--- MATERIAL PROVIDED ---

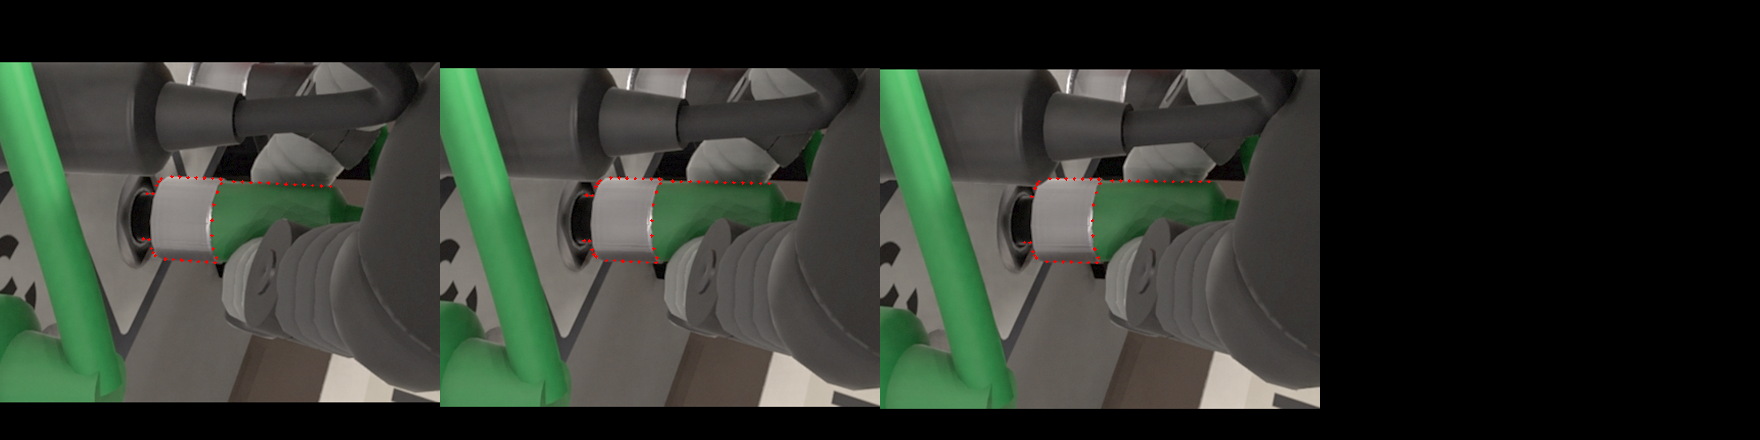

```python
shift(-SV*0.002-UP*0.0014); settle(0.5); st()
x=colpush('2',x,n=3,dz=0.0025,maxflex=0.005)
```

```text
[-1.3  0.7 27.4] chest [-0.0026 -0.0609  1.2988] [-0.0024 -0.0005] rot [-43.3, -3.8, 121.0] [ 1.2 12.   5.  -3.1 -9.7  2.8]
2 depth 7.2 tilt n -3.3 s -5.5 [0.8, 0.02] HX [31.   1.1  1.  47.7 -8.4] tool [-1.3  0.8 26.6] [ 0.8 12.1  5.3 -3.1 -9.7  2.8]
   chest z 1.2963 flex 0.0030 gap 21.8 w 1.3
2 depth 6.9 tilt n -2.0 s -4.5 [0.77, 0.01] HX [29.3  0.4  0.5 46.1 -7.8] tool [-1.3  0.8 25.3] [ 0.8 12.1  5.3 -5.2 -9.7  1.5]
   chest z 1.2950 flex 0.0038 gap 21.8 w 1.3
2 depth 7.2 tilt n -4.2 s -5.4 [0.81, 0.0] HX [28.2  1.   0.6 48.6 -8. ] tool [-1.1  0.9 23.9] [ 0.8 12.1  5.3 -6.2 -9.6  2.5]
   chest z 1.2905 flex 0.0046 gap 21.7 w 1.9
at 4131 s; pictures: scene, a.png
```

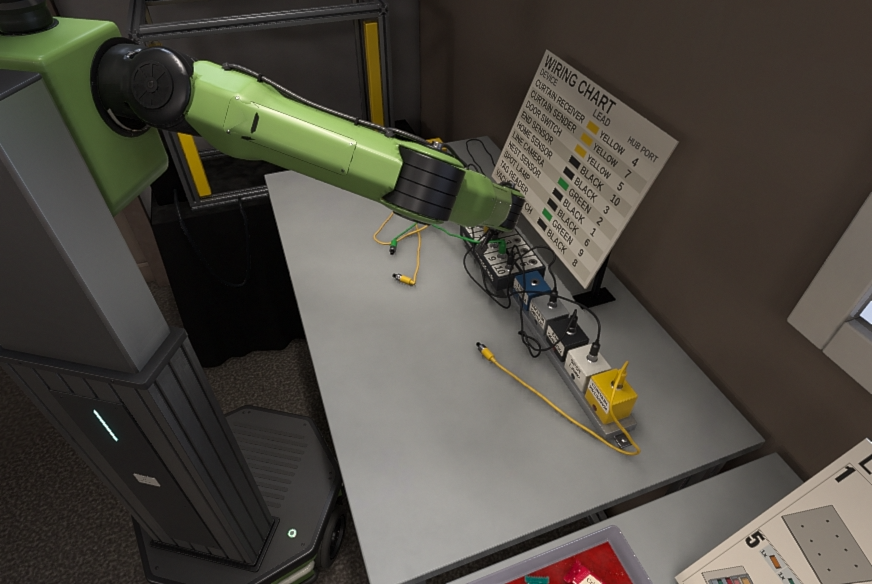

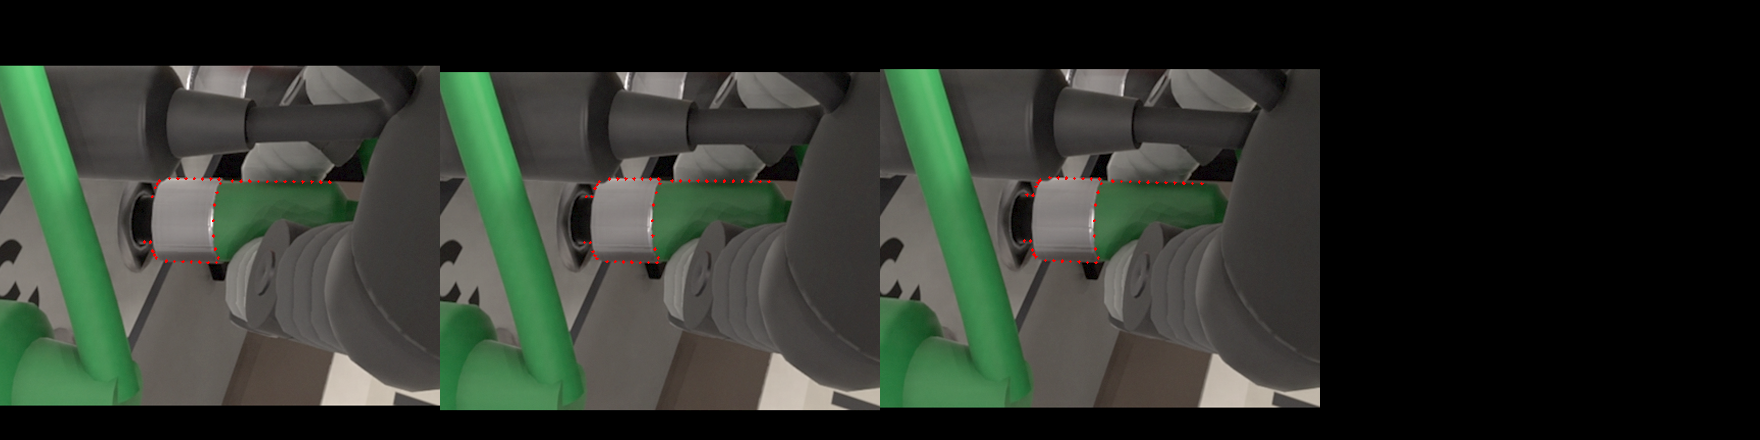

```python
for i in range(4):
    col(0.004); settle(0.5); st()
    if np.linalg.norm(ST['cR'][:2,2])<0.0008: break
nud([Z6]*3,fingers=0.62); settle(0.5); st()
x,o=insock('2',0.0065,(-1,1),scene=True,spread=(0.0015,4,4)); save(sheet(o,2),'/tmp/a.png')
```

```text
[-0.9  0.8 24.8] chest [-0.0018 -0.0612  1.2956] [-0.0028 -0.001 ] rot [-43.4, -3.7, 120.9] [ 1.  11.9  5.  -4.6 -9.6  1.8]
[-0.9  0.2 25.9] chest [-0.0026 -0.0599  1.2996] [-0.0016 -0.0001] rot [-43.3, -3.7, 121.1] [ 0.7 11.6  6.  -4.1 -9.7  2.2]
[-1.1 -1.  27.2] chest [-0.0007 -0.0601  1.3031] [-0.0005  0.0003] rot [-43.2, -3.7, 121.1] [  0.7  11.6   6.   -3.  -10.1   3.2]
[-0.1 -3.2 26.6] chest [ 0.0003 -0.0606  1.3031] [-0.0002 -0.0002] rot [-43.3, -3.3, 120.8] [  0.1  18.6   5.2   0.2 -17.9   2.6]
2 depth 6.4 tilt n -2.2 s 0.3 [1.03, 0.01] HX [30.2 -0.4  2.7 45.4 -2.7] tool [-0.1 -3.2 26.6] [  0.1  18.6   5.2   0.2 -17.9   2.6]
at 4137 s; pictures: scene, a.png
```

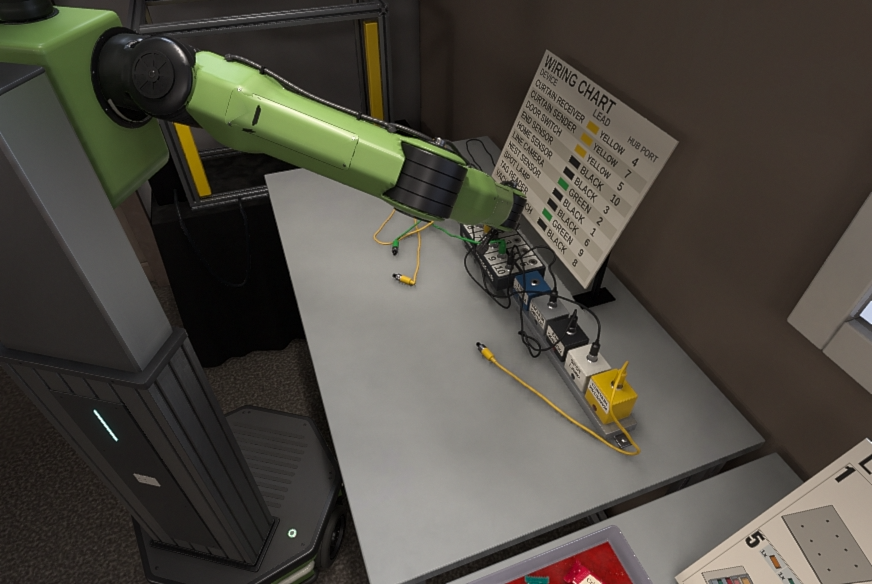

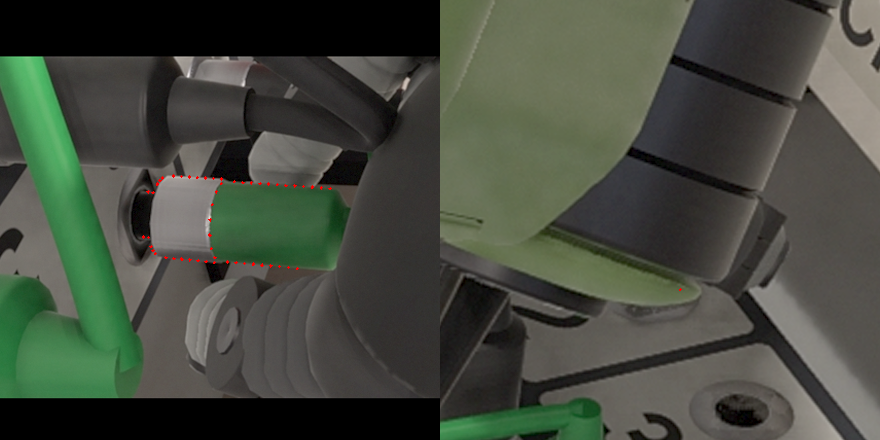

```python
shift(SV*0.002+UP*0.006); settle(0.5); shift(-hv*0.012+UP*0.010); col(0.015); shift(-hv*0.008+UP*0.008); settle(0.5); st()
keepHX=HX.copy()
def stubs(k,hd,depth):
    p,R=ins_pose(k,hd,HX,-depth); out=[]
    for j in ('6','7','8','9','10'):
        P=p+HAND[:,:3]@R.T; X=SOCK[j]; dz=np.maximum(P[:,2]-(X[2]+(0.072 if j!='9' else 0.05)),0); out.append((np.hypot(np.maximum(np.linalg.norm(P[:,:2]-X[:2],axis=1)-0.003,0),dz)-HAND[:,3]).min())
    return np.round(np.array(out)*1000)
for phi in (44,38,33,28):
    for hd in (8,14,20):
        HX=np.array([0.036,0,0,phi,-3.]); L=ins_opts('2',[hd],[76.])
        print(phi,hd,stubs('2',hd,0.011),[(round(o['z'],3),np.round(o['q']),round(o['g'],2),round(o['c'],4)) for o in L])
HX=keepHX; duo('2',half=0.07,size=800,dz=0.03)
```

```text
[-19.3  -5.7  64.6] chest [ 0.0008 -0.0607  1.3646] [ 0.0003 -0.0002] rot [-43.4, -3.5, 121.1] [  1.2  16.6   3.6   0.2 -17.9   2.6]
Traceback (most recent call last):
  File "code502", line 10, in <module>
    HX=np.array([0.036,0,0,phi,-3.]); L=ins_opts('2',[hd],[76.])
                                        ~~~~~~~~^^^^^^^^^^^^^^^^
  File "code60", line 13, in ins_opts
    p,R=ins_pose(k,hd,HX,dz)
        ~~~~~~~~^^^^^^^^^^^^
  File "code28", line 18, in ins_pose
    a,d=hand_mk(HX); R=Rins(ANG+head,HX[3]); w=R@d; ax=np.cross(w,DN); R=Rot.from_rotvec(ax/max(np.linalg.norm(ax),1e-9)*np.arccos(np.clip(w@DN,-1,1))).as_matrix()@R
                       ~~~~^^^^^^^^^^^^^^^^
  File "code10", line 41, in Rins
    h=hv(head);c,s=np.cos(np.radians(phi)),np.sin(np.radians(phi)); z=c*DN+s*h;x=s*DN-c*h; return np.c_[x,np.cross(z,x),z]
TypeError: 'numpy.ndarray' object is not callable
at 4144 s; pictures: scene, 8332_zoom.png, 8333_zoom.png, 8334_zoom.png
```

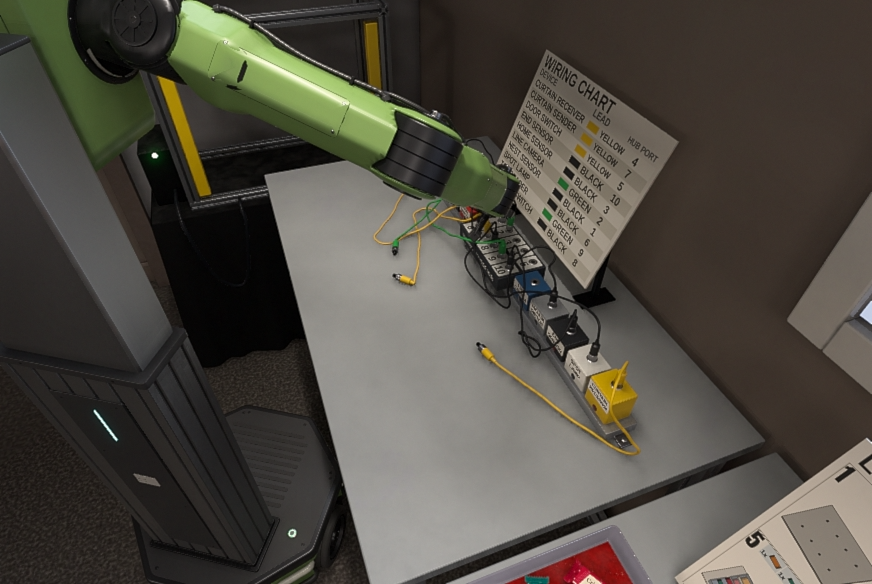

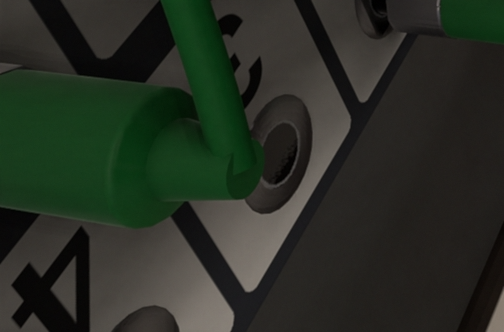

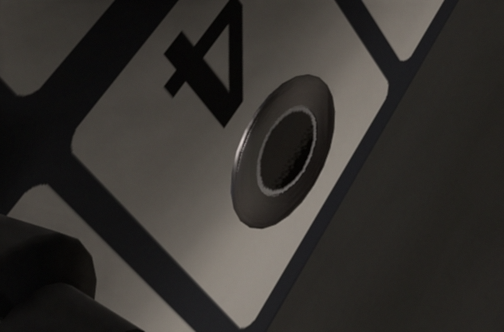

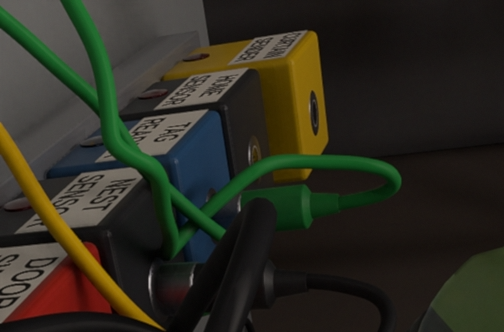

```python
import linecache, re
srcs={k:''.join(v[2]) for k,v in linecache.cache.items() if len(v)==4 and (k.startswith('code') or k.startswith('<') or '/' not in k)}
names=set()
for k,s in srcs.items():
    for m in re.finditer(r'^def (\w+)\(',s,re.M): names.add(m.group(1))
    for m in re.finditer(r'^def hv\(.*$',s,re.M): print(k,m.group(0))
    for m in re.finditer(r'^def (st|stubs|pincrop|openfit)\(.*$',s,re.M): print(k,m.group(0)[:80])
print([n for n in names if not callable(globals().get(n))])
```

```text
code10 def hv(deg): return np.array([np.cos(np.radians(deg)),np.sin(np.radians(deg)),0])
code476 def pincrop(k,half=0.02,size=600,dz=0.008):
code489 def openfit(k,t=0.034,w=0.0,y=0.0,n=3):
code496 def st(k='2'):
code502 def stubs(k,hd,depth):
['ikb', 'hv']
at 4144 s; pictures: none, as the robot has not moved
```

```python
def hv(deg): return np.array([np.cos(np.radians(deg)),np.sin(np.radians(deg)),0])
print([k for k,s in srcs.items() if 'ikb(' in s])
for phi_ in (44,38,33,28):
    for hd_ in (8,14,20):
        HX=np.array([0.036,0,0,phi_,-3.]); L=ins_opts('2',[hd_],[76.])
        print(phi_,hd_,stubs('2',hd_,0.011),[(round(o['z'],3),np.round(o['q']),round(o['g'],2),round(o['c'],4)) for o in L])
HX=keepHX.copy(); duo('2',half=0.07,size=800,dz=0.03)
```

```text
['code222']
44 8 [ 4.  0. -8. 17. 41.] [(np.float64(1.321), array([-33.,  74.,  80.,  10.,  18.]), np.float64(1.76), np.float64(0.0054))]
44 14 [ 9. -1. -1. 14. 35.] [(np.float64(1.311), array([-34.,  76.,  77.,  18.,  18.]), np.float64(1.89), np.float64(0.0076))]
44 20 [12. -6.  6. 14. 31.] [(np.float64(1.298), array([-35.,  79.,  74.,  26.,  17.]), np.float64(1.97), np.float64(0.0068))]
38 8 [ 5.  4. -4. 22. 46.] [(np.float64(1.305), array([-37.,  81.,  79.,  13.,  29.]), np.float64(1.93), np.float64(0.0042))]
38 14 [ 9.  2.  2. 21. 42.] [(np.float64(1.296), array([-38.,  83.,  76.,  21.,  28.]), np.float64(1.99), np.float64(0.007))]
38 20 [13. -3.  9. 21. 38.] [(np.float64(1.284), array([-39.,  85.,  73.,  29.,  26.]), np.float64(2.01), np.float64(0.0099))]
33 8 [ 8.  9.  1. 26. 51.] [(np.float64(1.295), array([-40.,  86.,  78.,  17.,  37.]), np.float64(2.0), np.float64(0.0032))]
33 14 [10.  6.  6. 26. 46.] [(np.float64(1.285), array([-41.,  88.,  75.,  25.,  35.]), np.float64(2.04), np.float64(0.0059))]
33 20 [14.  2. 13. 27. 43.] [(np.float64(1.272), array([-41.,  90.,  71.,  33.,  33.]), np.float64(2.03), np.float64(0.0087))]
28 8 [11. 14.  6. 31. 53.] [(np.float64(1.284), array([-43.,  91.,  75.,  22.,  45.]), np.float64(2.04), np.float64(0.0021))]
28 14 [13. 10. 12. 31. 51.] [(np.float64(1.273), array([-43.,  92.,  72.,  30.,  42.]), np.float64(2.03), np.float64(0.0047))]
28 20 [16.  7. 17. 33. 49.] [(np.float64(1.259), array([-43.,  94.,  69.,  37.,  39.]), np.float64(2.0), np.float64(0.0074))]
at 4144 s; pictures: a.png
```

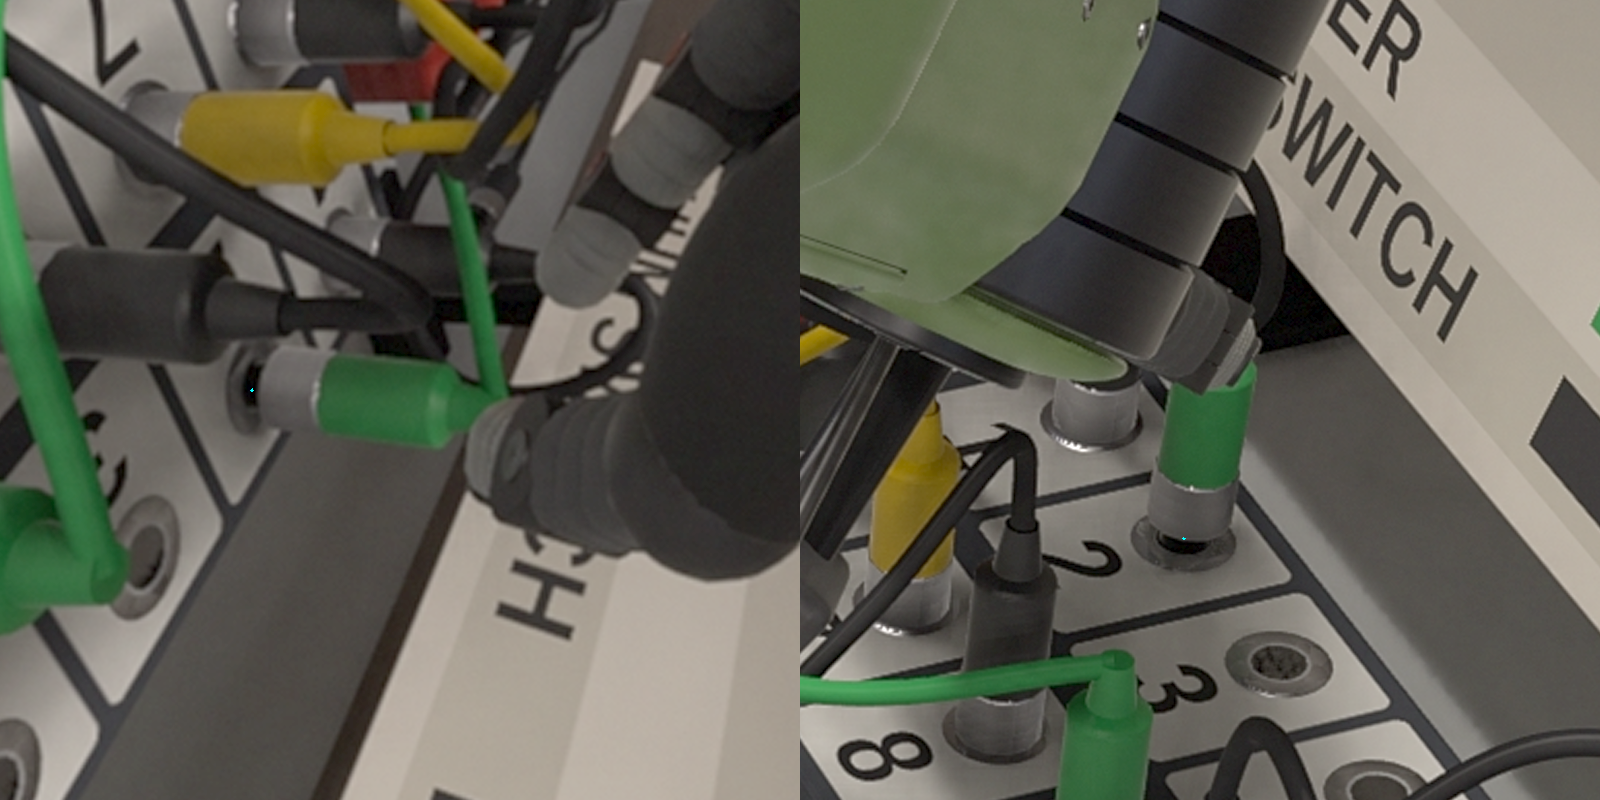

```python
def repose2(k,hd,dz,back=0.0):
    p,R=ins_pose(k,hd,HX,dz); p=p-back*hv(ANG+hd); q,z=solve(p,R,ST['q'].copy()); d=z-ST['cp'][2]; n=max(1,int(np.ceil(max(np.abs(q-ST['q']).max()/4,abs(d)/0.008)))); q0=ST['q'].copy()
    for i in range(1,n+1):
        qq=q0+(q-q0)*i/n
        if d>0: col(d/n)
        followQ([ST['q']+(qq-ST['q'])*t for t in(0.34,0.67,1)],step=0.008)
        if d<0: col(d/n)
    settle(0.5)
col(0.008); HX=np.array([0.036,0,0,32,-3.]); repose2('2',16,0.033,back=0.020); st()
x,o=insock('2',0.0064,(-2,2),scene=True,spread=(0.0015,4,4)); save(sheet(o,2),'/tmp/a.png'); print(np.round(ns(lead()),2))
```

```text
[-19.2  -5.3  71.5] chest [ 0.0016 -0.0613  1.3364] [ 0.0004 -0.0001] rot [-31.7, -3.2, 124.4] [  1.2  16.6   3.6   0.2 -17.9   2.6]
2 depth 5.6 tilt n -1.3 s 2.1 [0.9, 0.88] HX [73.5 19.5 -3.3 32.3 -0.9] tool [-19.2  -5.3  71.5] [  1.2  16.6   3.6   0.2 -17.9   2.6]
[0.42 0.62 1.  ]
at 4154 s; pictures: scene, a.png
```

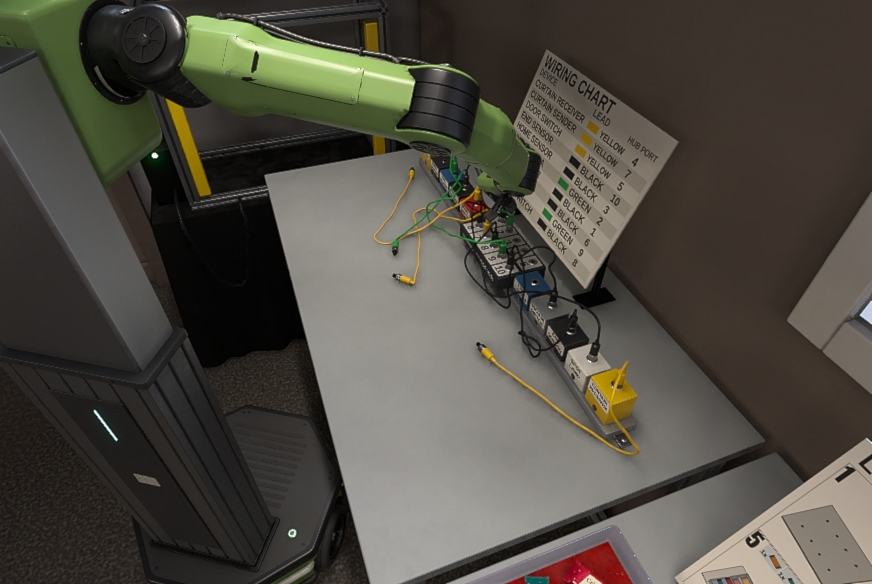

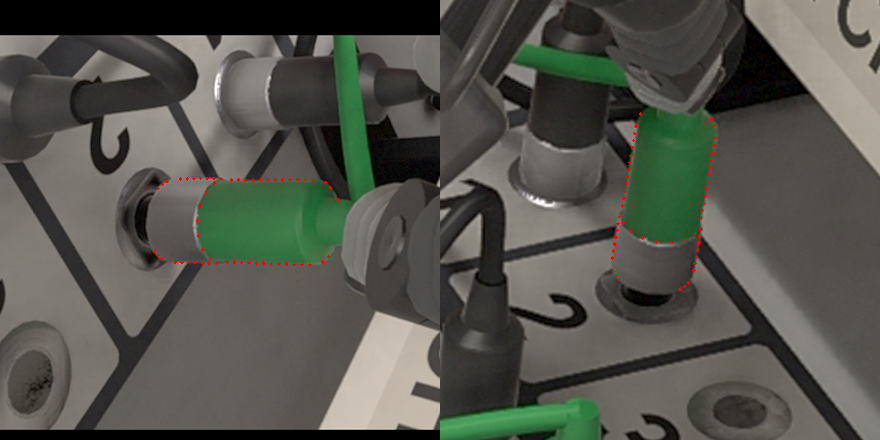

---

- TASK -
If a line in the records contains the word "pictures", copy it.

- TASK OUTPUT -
at 4131 s; pictures: scene, a.png
at 4137 s; pictures: scene, a.png
at 4144 s; pictures: scene, 8332_zoom.png, 8333_zoom.png, 8334_zoom.png
at 4144 s; pictures: none, as the robot has not moved
at 4144 s; pictures: a.png
at 4154 s; pictures: scene, a.png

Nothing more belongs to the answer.